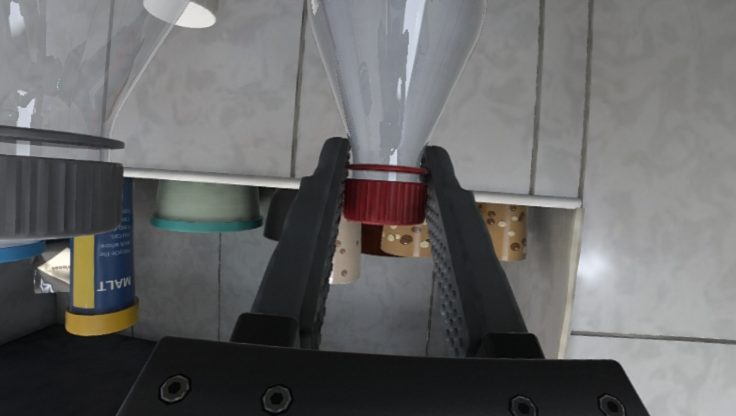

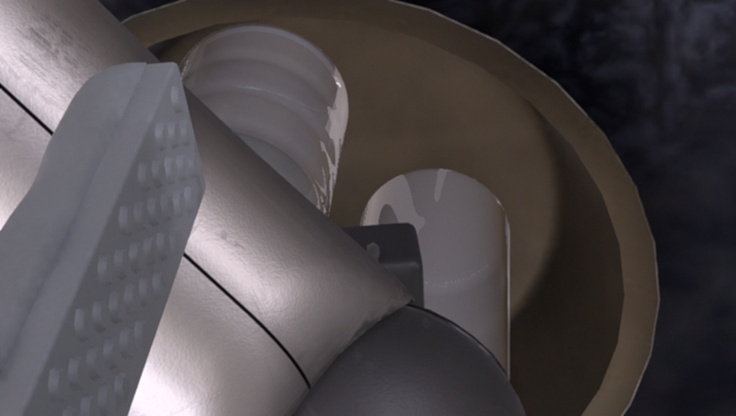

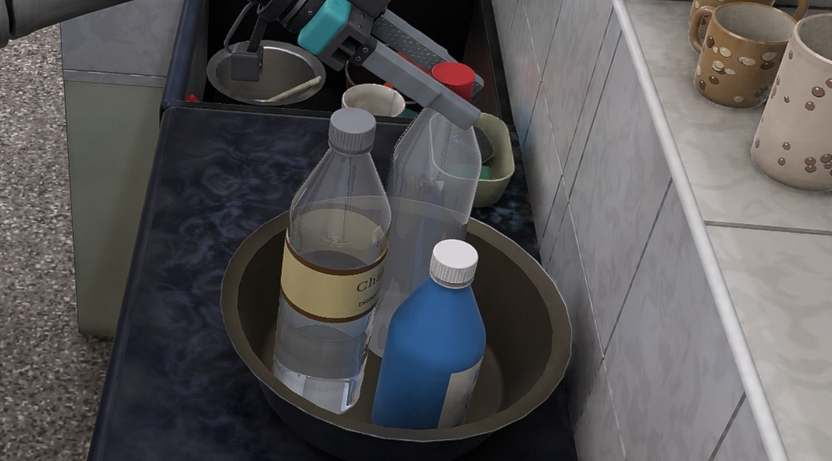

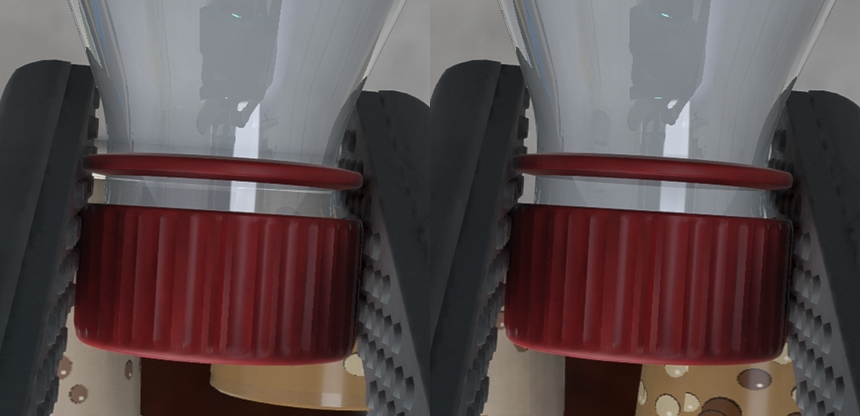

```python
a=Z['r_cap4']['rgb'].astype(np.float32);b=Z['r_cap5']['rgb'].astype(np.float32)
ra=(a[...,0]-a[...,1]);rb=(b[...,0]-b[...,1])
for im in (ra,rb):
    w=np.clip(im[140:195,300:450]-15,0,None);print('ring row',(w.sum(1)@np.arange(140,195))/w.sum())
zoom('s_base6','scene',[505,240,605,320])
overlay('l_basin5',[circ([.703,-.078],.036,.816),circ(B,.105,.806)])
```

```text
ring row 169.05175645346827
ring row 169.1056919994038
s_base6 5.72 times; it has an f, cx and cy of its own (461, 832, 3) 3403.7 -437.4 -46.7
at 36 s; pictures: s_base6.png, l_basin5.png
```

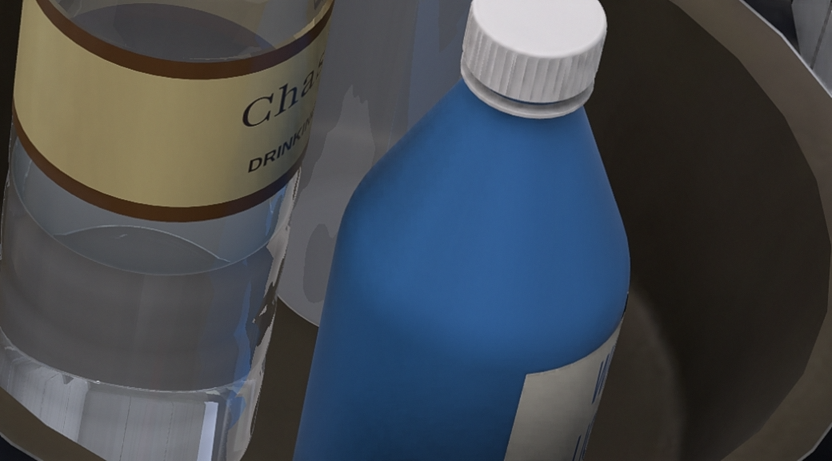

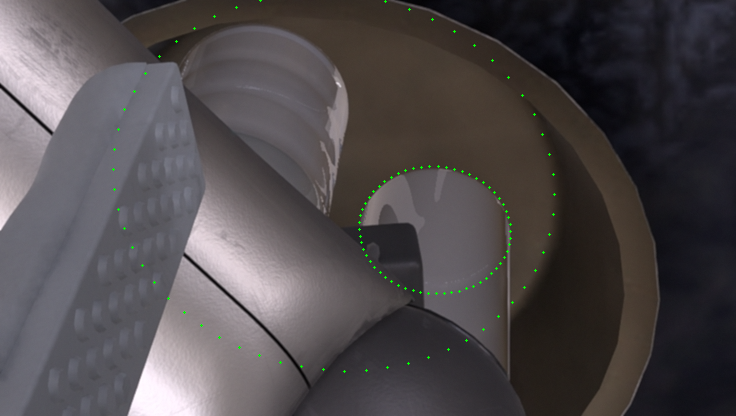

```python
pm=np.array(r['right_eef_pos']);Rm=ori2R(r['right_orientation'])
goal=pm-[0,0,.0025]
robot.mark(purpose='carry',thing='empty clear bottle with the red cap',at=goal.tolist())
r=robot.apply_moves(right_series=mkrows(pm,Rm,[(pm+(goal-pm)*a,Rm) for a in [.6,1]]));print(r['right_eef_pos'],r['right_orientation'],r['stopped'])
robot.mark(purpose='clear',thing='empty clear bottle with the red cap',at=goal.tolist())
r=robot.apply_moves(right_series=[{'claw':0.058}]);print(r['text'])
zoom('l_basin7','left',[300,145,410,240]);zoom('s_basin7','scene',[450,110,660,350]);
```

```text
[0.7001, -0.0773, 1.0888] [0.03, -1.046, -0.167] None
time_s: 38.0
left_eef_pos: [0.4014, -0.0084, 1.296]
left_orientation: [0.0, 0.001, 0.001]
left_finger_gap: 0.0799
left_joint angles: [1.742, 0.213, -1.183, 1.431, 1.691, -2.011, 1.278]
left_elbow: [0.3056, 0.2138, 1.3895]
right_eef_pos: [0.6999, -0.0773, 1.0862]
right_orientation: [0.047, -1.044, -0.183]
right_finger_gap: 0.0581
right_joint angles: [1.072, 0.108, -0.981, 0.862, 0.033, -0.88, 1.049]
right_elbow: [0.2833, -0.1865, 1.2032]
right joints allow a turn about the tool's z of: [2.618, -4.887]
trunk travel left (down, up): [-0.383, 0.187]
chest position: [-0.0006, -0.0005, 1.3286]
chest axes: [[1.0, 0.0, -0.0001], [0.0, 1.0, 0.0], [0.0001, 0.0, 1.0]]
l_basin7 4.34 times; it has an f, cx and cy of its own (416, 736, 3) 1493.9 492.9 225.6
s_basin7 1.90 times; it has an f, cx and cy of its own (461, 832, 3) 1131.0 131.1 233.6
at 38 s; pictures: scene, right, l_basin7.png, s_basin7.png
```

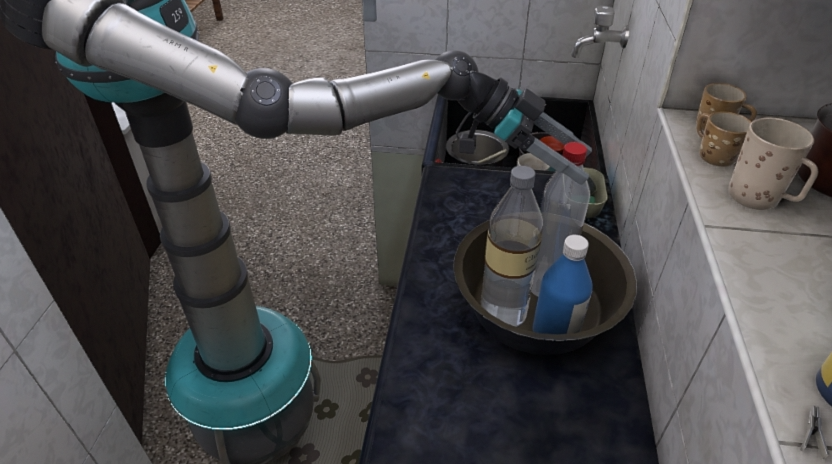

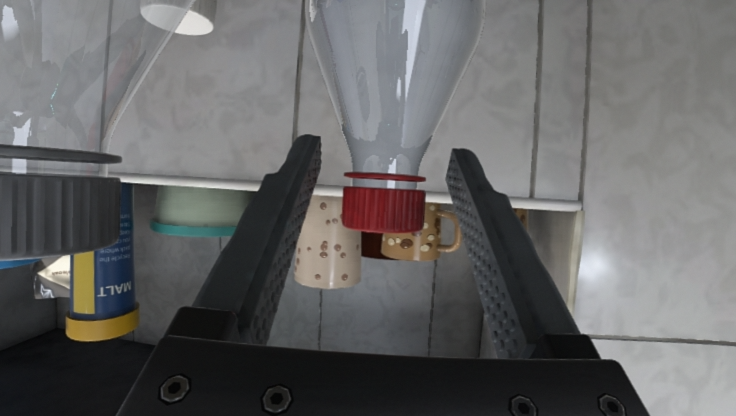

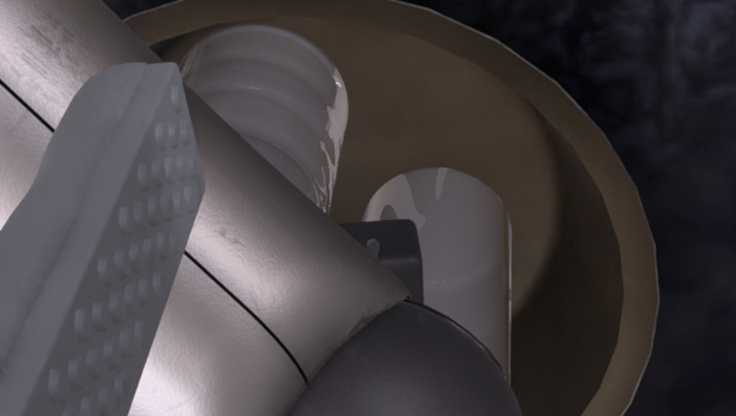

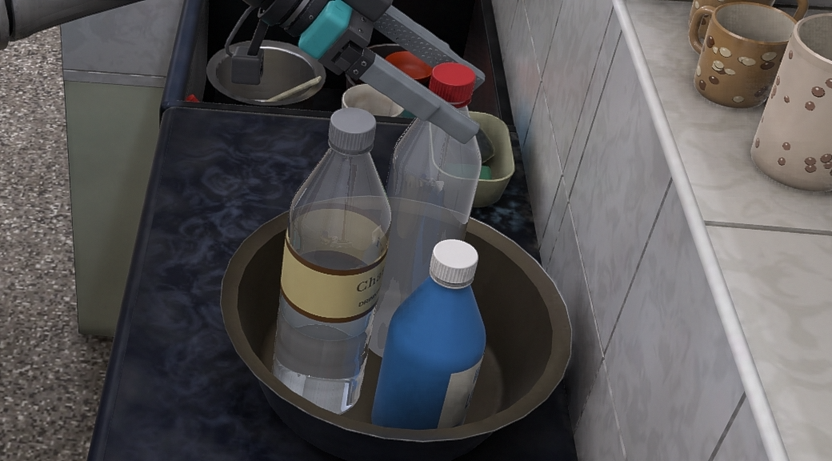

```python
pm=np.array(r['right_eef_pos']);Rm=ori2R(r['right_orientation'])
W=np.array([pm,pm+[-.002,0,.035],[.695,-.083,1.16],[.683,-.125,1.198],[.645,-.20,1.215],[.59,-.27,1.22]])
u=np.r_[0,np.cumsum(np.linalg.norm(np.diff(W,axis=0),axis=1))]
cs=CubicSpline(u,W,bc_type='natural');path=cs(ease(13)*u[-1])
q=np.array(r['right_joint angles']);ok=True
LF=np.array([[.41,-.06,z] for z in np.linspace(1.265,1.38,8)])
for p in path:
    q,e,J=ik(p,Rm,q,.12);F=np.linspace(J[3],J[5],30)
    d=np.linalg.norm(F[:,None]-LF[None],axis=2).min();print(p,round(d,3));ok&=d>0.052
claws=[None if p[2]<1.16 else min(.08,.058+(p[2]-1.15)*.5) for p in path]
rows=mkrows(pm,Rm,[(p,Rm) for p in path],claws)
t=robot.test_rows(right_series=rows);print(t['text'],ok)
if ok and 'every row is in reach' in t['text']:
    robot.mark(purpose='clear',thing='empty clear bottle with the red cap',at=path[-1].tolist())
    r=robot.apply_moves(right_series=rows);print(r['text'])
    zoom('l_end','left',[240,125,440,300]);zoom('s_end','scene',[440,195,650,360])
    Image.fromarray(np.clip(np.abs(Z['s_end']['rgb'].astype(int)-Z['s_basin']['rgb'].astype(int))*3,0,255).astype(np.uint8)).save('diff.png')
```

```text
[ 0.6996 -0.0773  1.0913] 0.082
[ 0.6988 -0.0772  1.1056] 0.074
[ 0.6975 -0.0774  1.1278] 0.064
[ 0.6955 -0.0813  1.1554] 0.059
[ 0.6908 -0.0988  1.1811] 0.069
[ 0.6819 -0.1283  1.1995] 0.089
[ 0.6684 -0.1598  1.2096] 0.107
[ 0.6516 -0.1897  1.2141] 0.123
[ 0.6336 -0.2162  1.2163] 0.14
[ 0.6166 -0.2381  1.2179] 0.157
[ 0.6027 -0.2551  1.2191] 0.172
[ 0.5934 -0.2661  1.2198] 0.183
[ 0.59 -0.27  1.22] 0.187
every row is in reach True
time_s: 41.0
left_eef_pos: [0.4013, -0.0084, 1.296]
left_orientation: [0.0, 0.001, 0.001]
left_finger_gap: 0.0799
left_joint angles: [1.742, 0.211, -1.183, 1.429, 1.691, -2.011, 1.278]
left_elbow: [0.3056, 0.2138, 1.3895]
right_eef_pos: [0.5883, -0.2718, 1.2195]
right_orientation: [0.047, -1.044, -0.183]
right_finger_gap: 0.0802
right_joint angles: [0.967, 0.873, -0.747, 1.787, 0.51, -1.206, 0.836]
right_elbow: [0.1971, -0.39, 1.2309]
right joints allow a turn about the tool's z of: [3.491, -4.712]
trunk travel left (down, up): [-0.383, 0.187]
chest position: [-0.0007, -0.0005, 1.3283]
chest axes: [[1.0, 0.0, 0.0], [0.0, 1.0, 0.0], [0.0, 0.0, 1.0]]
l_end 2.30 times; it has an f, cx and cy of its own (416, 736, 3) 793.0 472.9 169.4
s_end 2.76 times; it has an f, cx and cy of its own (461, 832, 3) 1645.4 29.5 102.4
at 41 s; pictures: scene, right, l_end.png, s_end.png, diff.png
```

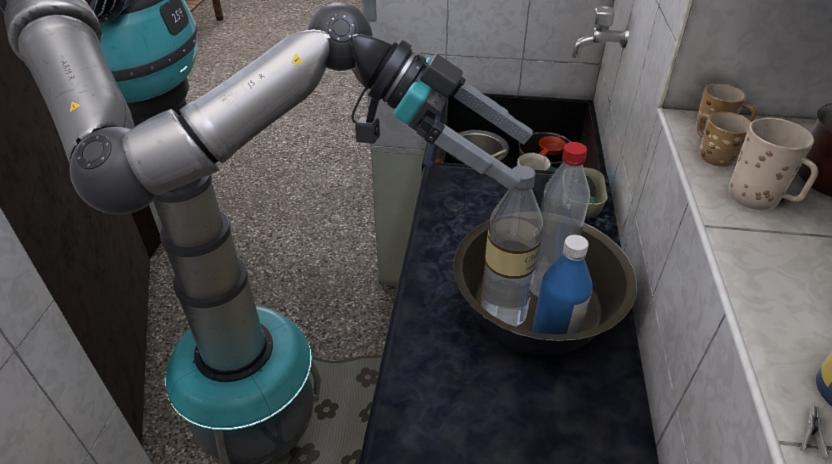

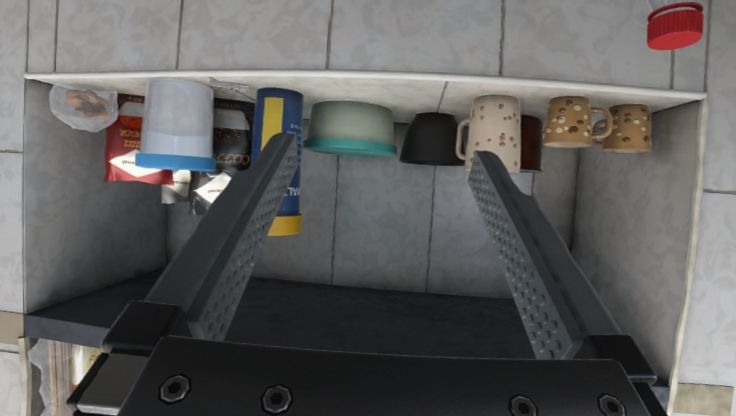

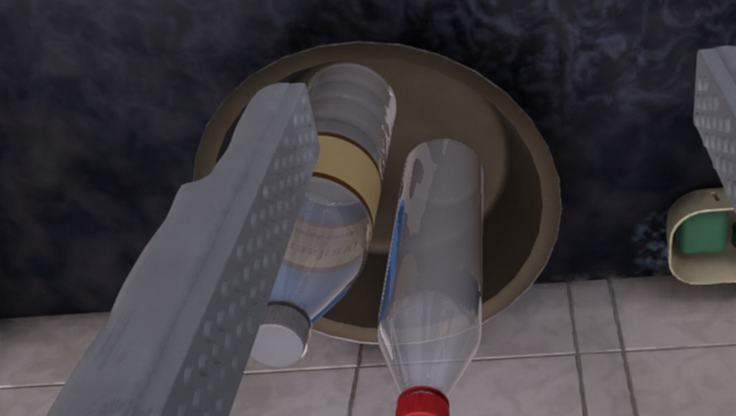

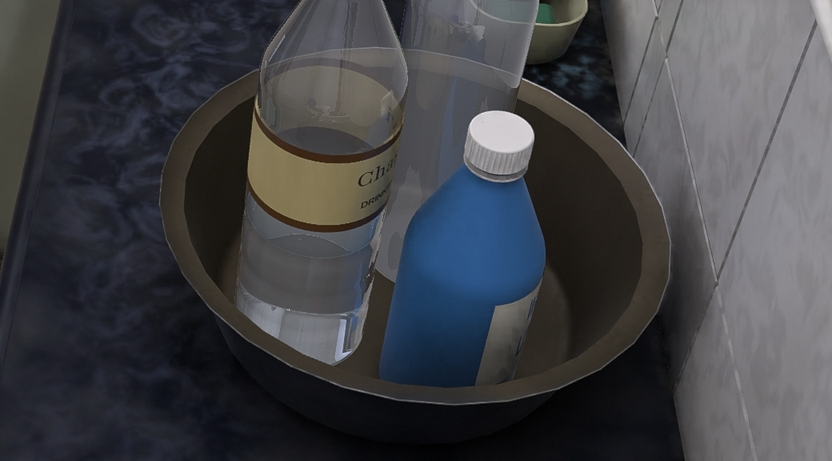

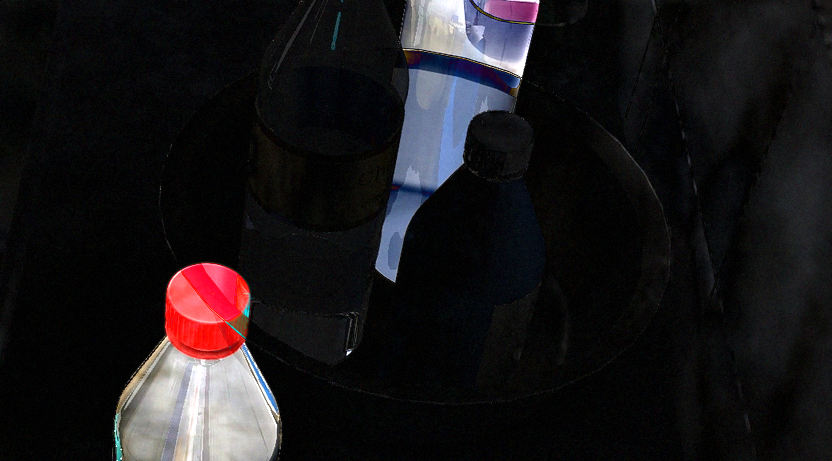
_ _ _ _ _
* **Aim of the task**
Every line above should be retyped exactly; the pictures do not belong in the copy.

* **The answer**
```python
a=Z['r_cap4']['rgb'].astype(np.float32);b=Z['r_cap5']['rgb'].astype(np.float32)
ra=(a[...,0]-a[...,1]);rb=(b[...,0]-b[...,1])
for im in (ra,rb):
    w=np.clip(im[140:195,300:450]-15,0,None);print('ring row',(w.sum(1)@np.arange(140,195))/w.sum())
zoom('s_base6','scene',[505,240,605,320])
overlay('l_basin5',[circ([.703,-.078],.036,.816),circ(B,.105,.806)])
```

```text
ring row 169.05175645346827
ring row 169.1056919994038
s_base6 5.72 times; it has an f, cx and cy of its own (461, 832, 3) 3403.7 -437.4 -46.7
at 36 s; pictures: s_base6.png, l_basin5.png
```



```python
pm=np.array(r['right_eef_pos']);Rm=ori2R(r['right_orientation'])
goal=pm-[0,0,.0025]
robot.mark(purpose='carry',thing='empty clear bottle with the red cap',at=goal.tolist())
r=robot.apply_moves(right_series=mkrows(pm,Rm,[(pm+(goal-pm)*a,Rm) for a in [.6,1]]));print(r['right_eef_pos'],r['right_orientation'],r['stopped'])
robot.mark(purpose='clear',thing='empty clear bottle with the red cap',at=goal.tolist())
r=robot.apply_moves(right_series=[{'claw':0.058}]);print(r['text'])
zoom('l_basin7','left',[300,145,410,240]);zoom('s_basin7','scene',[450,110,660,350]);
```

```text
[0.7001, -0.0773, 1.0888] [0.03, -1.046, -0.167] None
time_s: 38.0
left_eef_pos: [0.4014, -0.0084, 1.296]
left_orientation: [0.0, 0.001, 0.001]
left_finger_gap: 0.0799
left_joint angles: [1.742, 0.213, -1.183, 1.431, 1.691, -2.011, 1.278]
left_elbow: [0.3056, 0.2138, 1.3895]
right_eef_pos: [0.6999, -0.0773, 1.0862]
right_orientation: [0.047, -1.044, -0.183]
right_finger_gap: 0.0581
right_joint angles: [1.072, 0.108, -0.981, 0.862, 0.033, -0.88, 1.049]
right_elbow: [0.2833, -0.1865, 1.2032]
right joints allow a turn about the tool's z of: [2.618, -4.887]
trunk travel left (down, up): [-0.383, 0.187]
chest position: [-0.0006, -0.0005, 1.3286]
chest axes: [[1.0, 0.0, -0.0001], [0.0, 1.0, 0.0], [0.0001, 0.0, 1.0]]
l_basin7 4.34 times; it has an f, cx and cy of its own (416, 736, 3) 1493.9 492.9 225.6
s_basin7 1.90 times; it has an f, cx and cy of its own (461, 832, 3) 1131.0 131.1 233.6
at 38 s; pictures: scene, right, l_basin7.png, s_basin7.png
```





```python
pm=np.array(r['right_eef_pos']);Rm=ori2R(r['right_orientation'])
W=np.array([pm,pm+[-.002,0,.035],[.695,-.083,1.16],[.683,-.125,1.198],[.645,-.20,1.215],[.59,-.27,1.22]])
u=np.r_[0,np.cumsum(np.linalg.norm(np.diff(W,axis=0),axis=1))]
cs=CubicSpline(u,W,bc_type='natural');path=cs(ease(13)*u[-1])
q=np.array(r['right_joint angles']);ok=True
LF=np.array([[.41,-.06,z] for z in np.linspace(1.265,1.38,8)])
for p in path:
    q,e,J=ik(p,Rm,q,.12);F=np.linspace(J[3],J[5],30)
    d=np.linalg.norm(F[:,None]-LF[None],axis=2).min();print(p,round(d,3));ok&=d>0.052
claws=[None if p[2]<1.16 else min(.08,.058+(p[2]-1.15)*.5) for p in path]
rows=mkrows(pm,Rm,[(p,Rm) for p in path],claws)
t=robot.test_rows(right_series=rows);print(t['text'],ok)
if ok and 'every row is in reach' in t['text']:
    robot.mark(purpose='clear',thing='empty clear bottle with the red cap',at=path[-1].tolist())
    r=robot.apply_moves(right_series=rows);print(r['text'])
    zoom('l_end','left',[240,125,440,300]);zoom('s_end','scene',[440,195,650,360])
    Image.fromarray(np.clip(np.abs(Z['s_end']['rgb'].astype(int)-Z['s_basin']['rgb'].astype(int))*3,0,255).astype(np.uint8)).save('diff.png')
```

```text
[ 0.6996 -0.0773  1.0913] 0.082
[ 0.6988 -0.0772  1.1056] 0.074
[ 0.6975 -0.0774  1.1278] 0.064
[ 0.6955 -0.0813  1.1554] 0.059
[ 0.6908 -0.0988  1.1811] 0.069
[ 0.6819 -0.1283  1.1995] 0.089
[ 0.6684 -0.1598  1.2096] 0.107
[ 0.6516 -0.1897  1.2141] 0.123
[ 0.6336 -0.2162  1.2163] 0.14
[ 0.6166 -0.2381  1.2179] 0.157
[ 0.6027 -0.2551  1.2191] 0.172
[ 0.5934 -0.2661  1.2198] 0.183
[ 0.59 -0.27  1.22] 0.187
every row is in reach True
time_s: 41.0
left_eef_pos: [0.4013, -0.0084, 1.296]
left_orientation: [0.0, 0.001, 0.001]
left_finger_gap: 0.0799
left_joint angles: [1.742, 0.211, -1.183, 1.429, 1.691, -2.011, 1.278]
left_elbow: [0.3056, 0.2138, 1.3895]
right_eef_pos: [0.5883, -0.2718, 1.2195]
right_orientation: [0.047, -1.044, -0.183]
right_finger_gap: 0.0802
right_joint angles: [0.967, 0.873, -0.747, 1.787, 0.51, -1.206, 0.836]
right_elbow: [0.1971, -0.39, 1.2309]
right joints allow a turn about the tool's z of: [3.491, -4.712]
trunk travel left (down, up): [-0.383, 0.187]
chest position: [-0.0007, -0.0005, 1.3283]
chest axes: [[1.0, 0.0, 0.0], [0.0, 1.0, 0.0], [0.0, 0.0, 1.0]]
l_end 2.30 times; it has an f, cx and cy of its own (416, 736, 3) 793.0 472.9 169.4
s_end 2.76 times; it has an f, cx and cy of its own (461, 832, 3) 1645.4 29.5 102.4
at 41 s; pictures: scene, right, l_end.png, s_end.png, diff.png
```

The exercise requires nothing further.